(File pix) Students visiting the Brave-Hearts programme at Pusanika, UKM, can try on and walk around in various costumes from different eras in England. Pix by NSTP/Saddam Yusoff

AS first-year students of Universiti Kebangsaan Malaysia (UKM) arrived at the Brave-Hearts site in UKM’s Pusanika, they were greeted with sights, sounds and smells that sent their senses reeling.

An air of excitement surrounded the booths offering information and activities by 14 faculties involved in the programme under Citra UKM centre.

Brave-Hearts, which stands for “Bringing Real Activities Via English Hands-on Experience and Rewarding Tasks”, is an out-ofclass English enhancement programme for UKM students.

Now in its fourth year, the programme is aimed at creating interest among students with lower English proficiency levels to learn the language, and boost their confidence to converse in the language.

At one of the booths, Aishah Mutmainnah Khairul Annuar, 21, is seen encouraging visitors to try out costumes from different English eras. The Liberal Studies student herself was clad in a dark velvet Victorian-era gown, complete with a beaded headpiece that she had sewn all night.

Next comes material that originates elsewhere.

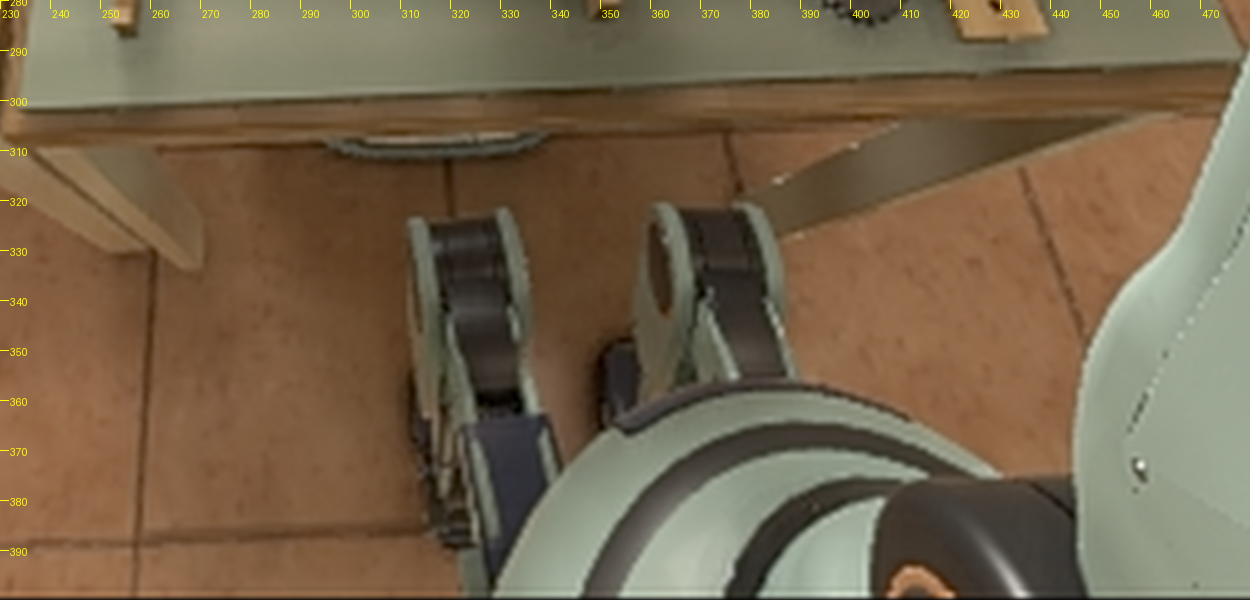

Aishah said introducing clothes worn by people in England, such as tunics, gowns, ruffled collars, lace veils and corsets, could help to spark interest among undergraduates to learn words related to clothes.

“Personally, I am excited to be wearing this Victorian-era dress. Through the pieces of clothing we have, students like me can learn new words associated with clothing,” said Aishah.

Similarly, other booths offered activities that focused on awareness of language functions and vocabulary building, such as Readers’ Theatre, a Snake-and-Ladder game and a mock Moot Court, where all of the activities were conducted in English.

At the mock “court” booth, students take up roles as judge, defendant, public prosecutor, accused, bailiff and so on, to act out a scene in the courtroom using a script prepared. The booth was a hit as group after group of students signed up to give it a try.

To make this year’s programme even better, Citra UKM’s deputy director (Communication), Professor Madya Dr Zarina Othman said all 14 faculties under the centre were roped in to participate and set up booths.

“Brave-Hearts 2018 features the involvement of faculties to showcase their disciplines through communicative activities in English,” she said.

“This will be an opportunity for students from different disciplines to realise the role of English and communication in their respective fields.

“This initiative creates the ambience needed to boost students’ mastery of English and their motivation and confidence to use English.”

Zarina said every learner was unique and successful language learning depended on how students felt about a language.

“Less positive feelings, like lack of motivation, low self-confidence and anxiety, are contributing factors that could hamper success in language learning,” she said.

“The affective factor is one aspect that needs to be addressed and enhanced outside formal learning environment where language practitioners are more able to work on providing students with a conducive environment in line with the concept of immersion.”

UKM deputy vice-chancellor (Academic and International affairs) Professor Datuk Dr Mohd Marzuki Mustafa, who graced the event, said: “The best way to learn English is to go to an English-speaking country. But, because that is impossible for our students, we decided to bring everything that is English to them instead.”

“Even though this is just a one-day event, it is hoped that the interest generated can be sustained for a long time. The momentum can be kept through the classes held by lecturers, too.”

Since its inception in 2013, UKM’s Citra Education has sought to produce knowledgeable and flexible graduates, who are experts in their disciplines and, at the same time, having excellent soft skills.

New students who enrol are required to take up either 30 or 40 credit units of Citra education courses depending on whether they are in professional, or non-professional/ standard programmes.

The Citra Education course is made up of compulsory courses and Citra courses. The compulsory courses encompass those such as Basic Entrepreneurship and Innovation, Islamic and Asian Civilisations, Ethnic Relations and Soft Skills.

Citra University Centre deputy director (Competency), Associate Professor Dr Adi Irfan Che Ani said first-year students were required to choose courses from six domains offered. They are Ethnics, Citizenship and Civilisation, Language, Communication and Literacy, Quantitative and Qualitative, Leadership, Entrepreneurship and Innovation, Science, Technology and Sustainability, and Family, Health and Lifestyle.

“This is to create balanced and well-rounded students to fulfil the nation’s needs in producing human capital that can face the challenges of economic development based on knowledge and innovation,” said Adi.